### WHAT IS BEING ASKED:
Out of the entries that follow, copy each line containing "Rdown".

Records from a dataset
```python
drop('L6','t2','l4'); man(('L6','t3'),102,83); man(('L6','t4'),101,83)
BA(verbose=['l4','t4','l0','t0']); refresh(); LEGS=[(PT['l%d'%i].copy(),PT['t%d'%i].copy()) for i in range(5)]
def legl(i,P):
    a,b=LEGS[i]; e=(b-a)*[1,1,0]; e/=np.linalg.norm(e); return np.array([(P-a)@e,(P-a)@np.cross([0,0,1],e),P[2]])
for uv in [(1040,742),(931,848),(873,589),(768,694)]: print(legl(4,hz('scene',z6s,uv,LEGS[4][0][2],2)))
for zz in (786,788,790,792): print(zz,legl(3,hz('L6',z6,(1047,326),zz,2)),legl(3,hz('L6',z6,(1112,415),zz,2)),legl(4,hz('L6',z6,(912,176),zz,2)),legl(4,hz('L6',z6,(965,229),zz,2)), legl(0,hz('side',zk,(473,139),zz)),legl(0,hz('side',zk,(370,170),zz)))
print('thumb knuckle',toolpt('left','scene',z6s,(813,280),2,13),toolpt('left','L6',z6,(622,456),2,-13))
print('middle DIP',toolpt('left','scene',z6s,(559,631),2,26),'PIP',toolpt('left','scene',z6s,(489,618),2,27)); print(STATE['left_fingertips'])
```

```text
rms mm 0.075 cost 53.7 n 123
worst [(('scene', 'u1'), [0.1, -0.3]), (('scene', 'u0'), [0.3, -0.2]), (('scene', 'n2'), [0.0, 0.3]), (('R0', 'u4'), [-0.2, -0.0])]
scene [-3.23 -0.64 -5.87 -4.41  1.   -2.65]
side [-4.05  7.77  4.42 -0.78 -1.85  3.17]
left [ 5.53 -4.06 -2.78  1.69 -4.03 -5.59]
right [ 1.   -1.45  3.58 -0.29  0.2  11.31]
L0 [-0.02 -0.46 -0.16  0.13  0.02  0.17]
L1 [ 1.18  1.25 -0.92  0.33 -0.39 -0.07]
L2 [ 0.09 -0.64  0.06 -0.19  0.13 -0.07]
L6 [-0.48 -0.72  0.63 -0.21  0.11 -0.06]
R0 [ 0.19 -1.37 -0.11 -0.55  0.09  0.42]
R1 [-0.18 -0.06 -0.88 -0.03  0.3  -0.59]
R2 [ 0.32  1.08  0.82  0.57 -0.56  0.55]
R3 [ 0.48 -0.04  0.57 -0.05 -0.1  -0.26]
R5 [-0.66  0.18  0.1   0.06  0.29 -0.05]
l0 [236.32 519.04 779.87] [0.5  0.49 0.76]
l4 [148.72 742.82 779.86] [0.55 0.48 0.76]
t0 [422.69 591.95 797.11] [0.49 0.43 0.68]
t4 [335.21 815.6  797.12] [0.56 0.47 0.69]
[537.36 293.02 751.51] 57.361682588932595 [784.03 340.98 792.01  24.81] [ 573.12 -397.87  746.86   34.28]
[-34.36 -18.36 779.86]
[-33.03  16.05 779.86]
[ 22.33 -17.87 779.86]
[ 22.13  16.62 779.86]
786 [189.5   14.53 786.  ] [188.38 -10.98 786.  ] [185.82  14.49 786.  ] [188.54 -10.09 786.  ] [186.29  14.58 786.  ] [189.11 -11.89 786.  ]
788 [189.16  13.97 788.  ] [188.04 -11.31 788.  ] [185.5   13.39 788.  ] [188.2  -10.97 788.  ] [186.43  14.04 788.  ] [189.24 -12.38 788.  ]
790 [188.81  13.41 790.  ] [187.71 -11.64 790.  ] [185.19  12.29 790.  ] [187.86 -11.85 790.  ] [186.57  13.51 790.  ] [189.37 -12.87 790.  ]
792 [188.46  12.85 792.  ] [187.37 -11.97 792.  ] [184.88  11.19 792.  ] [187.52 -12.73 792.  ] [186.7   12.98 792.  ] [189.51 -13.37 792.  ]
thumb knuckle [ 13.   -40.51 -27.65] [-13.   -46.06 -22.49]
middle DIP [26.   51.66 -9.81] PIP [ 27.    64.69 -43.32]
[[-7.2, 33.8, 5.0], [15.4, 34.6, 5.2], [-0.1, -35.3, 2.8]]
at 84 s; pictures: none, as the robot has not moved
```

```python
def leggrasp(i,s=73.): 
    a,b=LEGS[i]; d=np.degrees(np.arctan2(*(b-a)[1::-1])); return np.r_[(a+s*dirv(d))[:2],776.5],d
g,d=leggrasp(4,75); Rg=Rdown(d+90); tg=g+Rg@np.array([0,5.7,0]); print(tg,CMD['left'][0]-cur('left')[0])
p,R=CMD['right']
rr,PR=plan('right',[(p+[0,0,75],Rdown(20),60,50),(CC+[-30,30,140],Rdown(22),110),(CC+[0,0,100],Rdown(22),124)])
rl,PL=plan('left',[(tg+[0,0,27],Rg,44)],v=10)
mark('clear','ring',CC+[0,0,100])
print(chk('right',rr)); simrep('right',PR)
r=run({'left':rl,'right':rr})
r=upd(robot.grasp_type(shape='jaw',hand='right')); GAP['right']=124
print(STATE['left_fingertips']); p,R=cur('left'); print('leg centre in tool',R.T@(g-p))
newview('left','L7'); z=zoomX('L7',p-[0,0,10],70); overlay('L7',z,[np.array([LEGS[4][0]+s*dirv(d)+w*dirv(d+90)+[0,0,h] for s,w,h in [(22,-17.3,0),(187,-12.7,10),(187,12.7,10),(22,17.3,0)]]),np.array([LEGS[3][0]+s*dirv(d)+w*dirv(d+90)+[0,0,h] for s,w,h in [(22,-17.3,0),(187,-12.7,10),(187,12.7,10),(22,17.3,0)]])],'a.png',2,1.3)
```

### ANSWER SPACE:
g,d=leggrasp(4,75); Rg=Rdown(d+90); tg=g+Rg@np.array([0,5.7,0]); print(tg,CMD['left'][0]-cur('left')[0])
rr,PR=plan('right',[(p+[0,0,75],Rdown(20),60,50),(CC+[-30,30,140],Rdown(22),110),(CC+[0,0,100],Rdown(22),124)])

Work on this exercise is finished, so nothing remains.